Iran’s nuclear program posed a special threat to many countries individually and globally—and for countries like Israel, a potentially existential threat. There is no question that removing this nuclear threat has made the region and the world safer. As Lieutenant General Gadi Eizenkot, who commands the Israeli Defense Forces, put it, and I quote: “Without a doubt the nuclear deal between Iran and the West is a historic turning point. It is a big change in terms of the direction that Iran was headed, and in the way that we saw things.”

By following through on our commitment to provide sanctions relief, we sustain the powerful incentive for other malign actors to respond to sanctions by changing their behavior.

Two years ago, when Russia launched aggressive and destabilizing actions in eastern Ukraine and occupied and attempted to annex Crimea, it was clear that the world needed to respond. It was also quickly apparent that economic and financial sanctions would be the most appropriate action. While its veto at the UN Security Council made a response from the UN Security Council impossible, working with the G-7 and other like-minded partners, we developed an international plan to respond to Russia with the goal of changing Russia’s policy choices. Russia’s economic prominence and global financial links meant that powerful sanctions would need to be carefully designed to avoid serious unintended consequences and spillovers for a still fragile global economy.

While some called for the United States to respond with everything in our sanctions arsenal, President Obama directed us to develop a coordinated response in concert with our allies, that would deliver strong but measured pressure, and which could preserve our options and be ratcheted up or down over time depending on Russia’s behavior. We moved quickly to impose sanctions on key officials and entities linked to the crisis in Ukraine, with a particular focus on the inner circle of Russia’s leadership and associated companies. And in readying broader measures, we sought out asymmetries—particular areas where the Russian government relied upon European and U.S. technology and financing, but where sanctions would have the smallest possible spillover effects on us, our allies, and the Russian people.

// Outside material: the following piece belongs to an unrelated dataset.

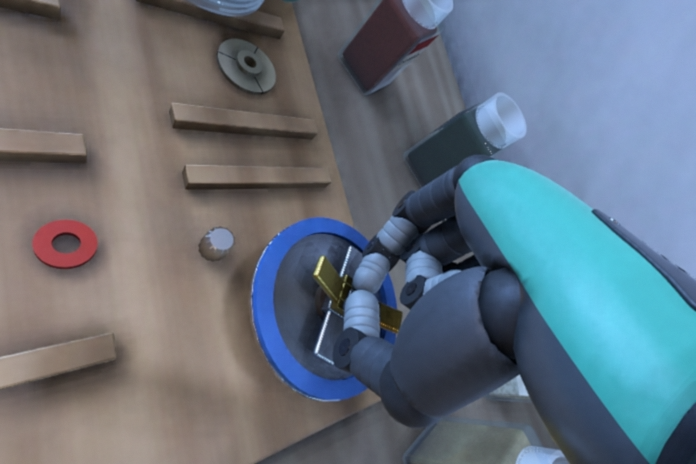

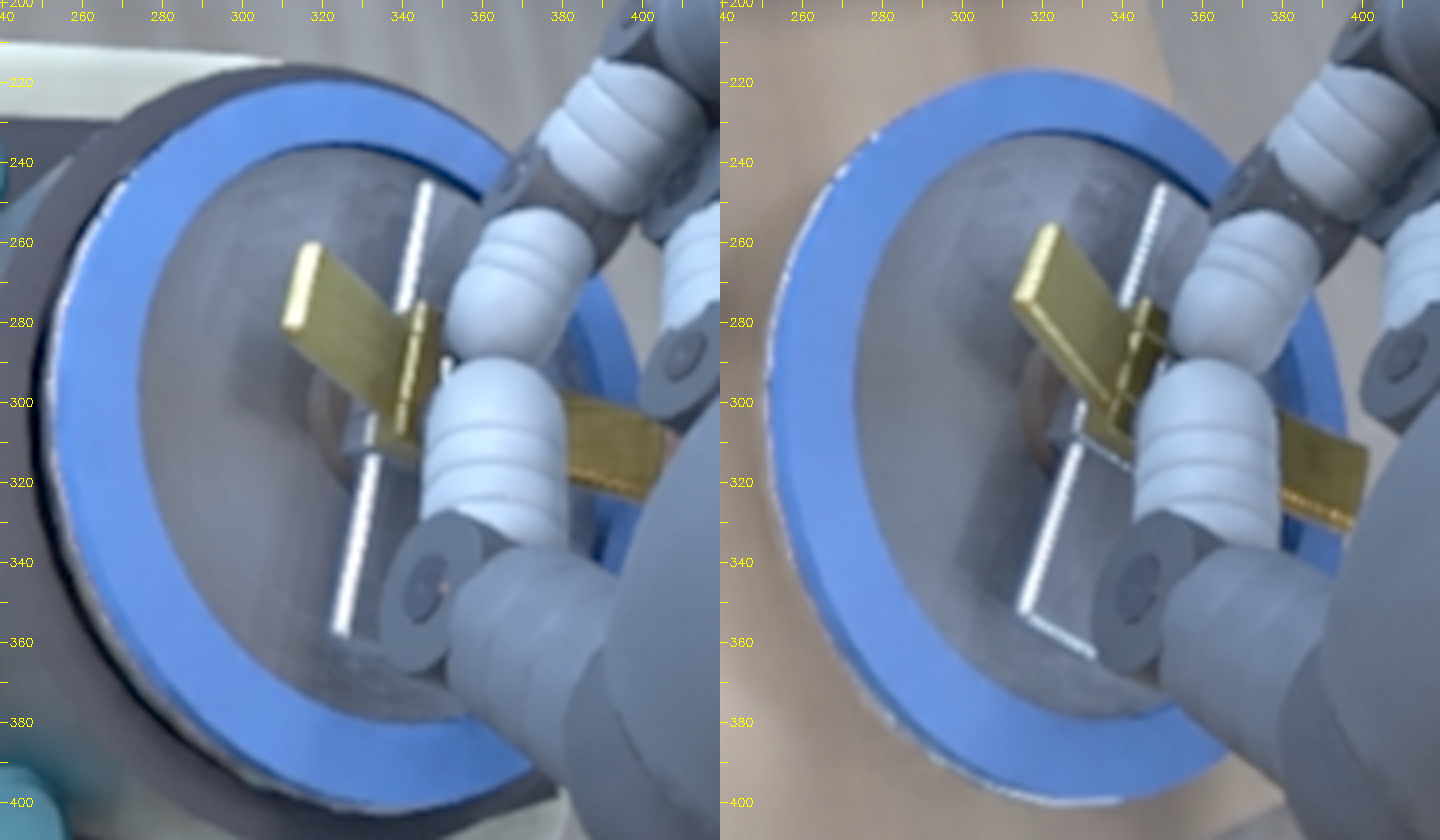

The impact has been significant: sanctions have contributed to tighter financial conditions, weaker confidence, and lower investment in Russia. While Russia’s very deep economic decline was amplified greatly by the dramatic drop in oil prices, our targeted sanctions have worked as intended: imposing great costs to Russia with only a limited macroeconomic effect on the U.S. and European economies. The path forward will depend on Russia’s conduct. Russia has made commitments under the Minsk process, and if it keeps those commitments sanctions will be lifted. If not, sanctions will continue, along with the pressure they impose over time.

Lesson Three: Implementation is Vital

A third lesson we have learned is that our experience has shown that to be effective, sanctions programs require an investment in infrastructure to implement and support our efforts.

Powerful sanctions require investigators and analysts to track how key actors move and store their money and to build detailed cases drawing on intelligence analysis. And they rely on enforcement officers to investigate violations and levy penalties for significant wrongdoing.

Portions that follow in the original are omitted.